Arezzo vincente 1-0 a spese del Rimini, nella prima giornata di ritorno
L’Arezzo inizia il 2024 con tre punti, il Rimini con la terza sconfitta consecutiva. Decide un gol di Pattarello al 71′, a coronamento di una buona prestazione personale. L’Arezzo ha meritato la vittoria: la squadra di casa è stata più brillante, nonostante 4 titolari fuori, tra cui i tre centrocampisti titolari. Indiani, nell’emergenza, ha schierato un Arezzo più offensivo, con il 4-2-3-1, mentre il Rimini si è presentato con il 4-3-3, con Delcarro preferito a Lombardi e Cernigoi, Iacoponi avanzato nel tridente offensivo.
La squadra biancorossa ha mostrato la consueta solidità difensiva, concedendo agli aretini solo tentativi da fuori area, sventati brillantemente da Colombi, il migliore dei suoi assieme alla coppia difensiva Pietrangeli-Gigli. Ma il filtro di centrocampo non è stato brillante e la produzione offensiva del Rimini è stata scarna: nel primo tempo un tiro debole di Morra all’11, nella ripresa, all’81’, un destro di Ubaldi che ha chiamato Trombini alla deviazione in corner. Poi c’è stato un destro di Morra, nel primo tempo, a lato.
A rompere gli equilibri, al 71′, è stata così la pennellata di Guccione, la sponda di Gucci e il colpo di testa vincente di Pattarello: l’Arezzo è riuscito a infrangere il muro difensivo avversario e nel finale ha gestito senza troppi affanni il forcing improduttivo del Rimini. A preoccupare di più – al di là delle poche occasioni create – è stato proprio questo aspetto: la squadra è apparsa senza la giusta determinazione: bisogna rimboccarsi le maniche e tornare a lottare con il coltello tra i denti. “Dobbiamo lavorare, dobbiamo capire che bisogna cambiare qualcosa. La squadra è fragile sotto il profilo della lucidità”, evidenzia l’allenatore del Rimini Emanuele Troise in conferenza stampa.
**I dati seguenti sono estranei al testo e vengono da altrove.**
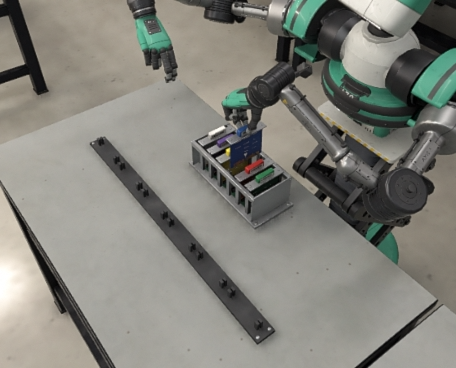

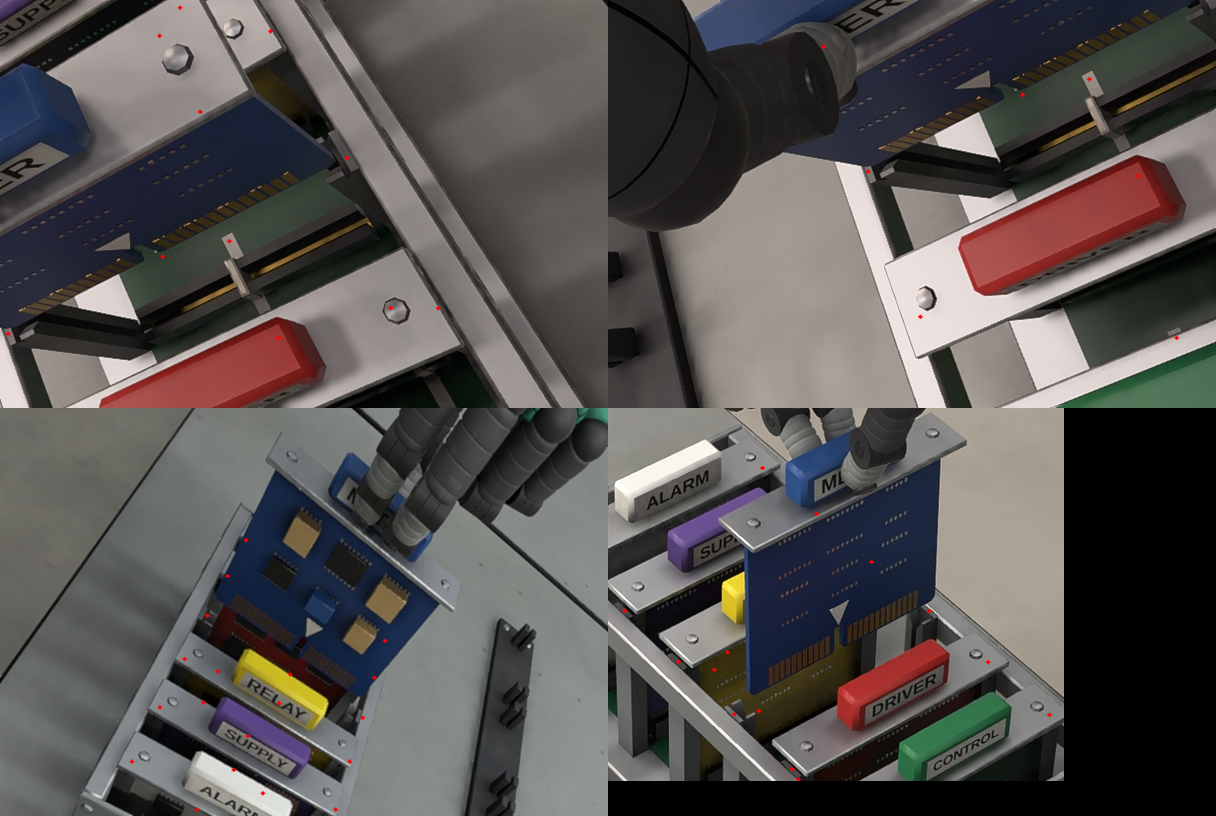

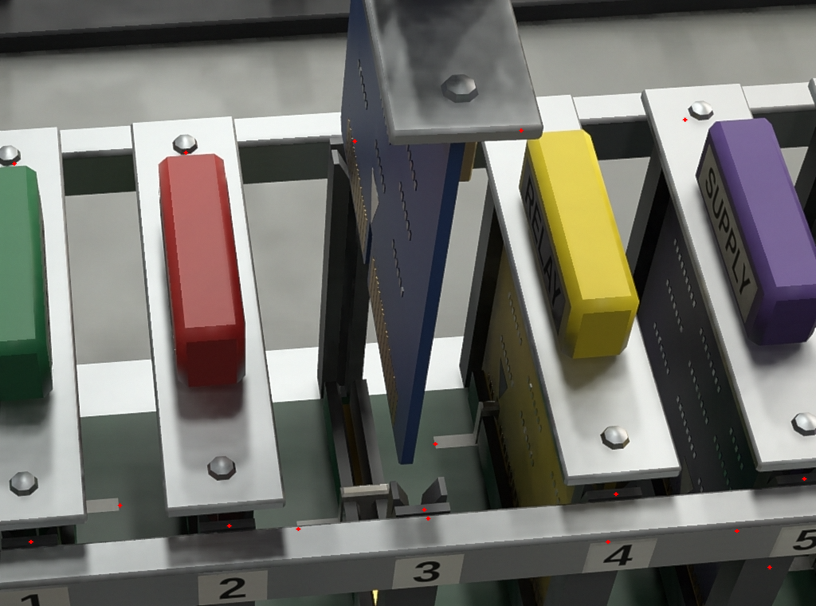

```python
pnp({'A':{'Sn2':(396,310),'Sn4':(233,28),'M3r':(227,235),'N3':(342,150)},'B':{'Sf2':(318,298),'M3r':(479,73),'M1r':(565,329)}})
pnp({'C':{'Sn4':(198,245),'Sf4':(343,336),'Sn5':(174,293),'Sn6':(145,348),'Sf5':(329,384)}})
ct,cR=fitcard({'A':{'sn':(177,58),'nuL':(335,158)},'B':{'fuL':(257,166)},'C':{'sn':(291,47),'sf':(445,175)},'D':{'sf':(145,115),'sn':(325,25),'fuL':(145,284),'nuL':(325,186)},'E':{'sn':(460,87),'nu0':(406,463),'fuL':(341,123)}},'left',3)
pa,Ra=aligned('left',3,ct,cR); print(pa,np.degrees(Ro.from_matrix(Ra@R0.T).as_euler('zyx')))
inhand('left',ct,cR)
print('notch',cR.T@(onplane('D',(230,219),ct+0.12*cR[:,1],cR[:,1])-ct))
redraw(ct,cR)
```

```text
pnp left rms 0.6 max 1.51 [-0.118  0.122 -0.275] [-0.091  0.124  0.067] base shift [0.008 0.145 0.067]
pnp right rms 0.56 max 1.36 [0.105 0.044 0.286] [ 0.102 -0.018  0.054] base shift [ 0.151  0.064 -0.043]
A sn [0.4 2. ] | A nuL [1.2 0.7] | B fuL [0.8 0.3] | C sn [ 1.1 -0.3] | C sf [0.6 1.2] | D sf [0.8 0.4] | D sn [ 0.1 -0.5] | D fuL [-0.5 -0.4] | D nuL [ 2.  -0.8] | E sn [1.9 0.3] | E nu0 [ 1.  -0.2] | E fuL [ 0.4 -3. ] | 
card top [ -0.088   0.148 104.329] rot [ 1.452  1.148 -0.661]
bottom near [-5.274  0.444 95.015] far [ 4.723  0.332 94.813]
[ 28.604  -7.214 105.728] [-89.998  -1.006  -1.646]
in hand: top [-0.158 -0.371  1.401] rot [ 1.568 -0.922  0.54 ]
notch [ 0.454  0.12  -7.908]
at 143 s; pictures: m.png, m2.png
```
“Un risultato negativo che fa male per come è arrivato – prosegue il tecnico – al termine di una partita che in termini di contenuti è stata abbastanza equilibrata. Siamo riusciti ad arrivare nell’ultimo quarto, ma la differenza l’hanno fatta la cattiveria e quel pizzico di qualità. La sconfitta ci proietta in un girone di ritorno molto complicato“.
Troise assolve Stanga: “Palla che andava gestita in maniera diversa. Ma stava disputando una buona gara contro avversari che sanno mettere in difficoltà chiunque”.
Colombi si conferma una sicurezza. Tre parate nel primo tempo a disinnescare altrettanti pericolosi tentativi da fuori area. Gigli ha messo diverse pezze, con un paio di chiusure di testa salvifiche, Pietrangeli sempre brillante nell’anticipo. Iacoponi sta bene, la gamba c’è, manca purtroppo di precisione. Morra non ha la brillantezza di inizio stagione, ma lì davanti è sempre generoso e prezioso nel lavoro di cucitura e sponda. Ubaldi per poco non segnava un altro gol decisivo..ma Trombini ha fatto buona guardia.
Complessivamente è stato un Rimini poco brillante. Langella ha alternato buone verticalizzazioni a palle perse: a fine primo tempo, a graziare il Rimini, è stato un controllo imperfetto di Gucci, su un contropiede avviato dall’Arezzo, dopo un pallone sbagliato dal centrocampista. Delcarro è purtroppo lontano dagli standard della passata stagione e Lamesta lontano da quanto ha fatto vedere nella prima parte di questo campionato. L’impegno c’è – ci sono anche palloni recuperati e ripartenze – ma la gamba del fantasista non sembra girare come prima. Poi Megelaitis non ha sfruttato un suo buon passaggio, spedendo un tiro in tribuna. Ad ogni modo in attacco si sente la mancanza di Capanni, della sua abilità nel saltare l’uomo e nel tenere palla.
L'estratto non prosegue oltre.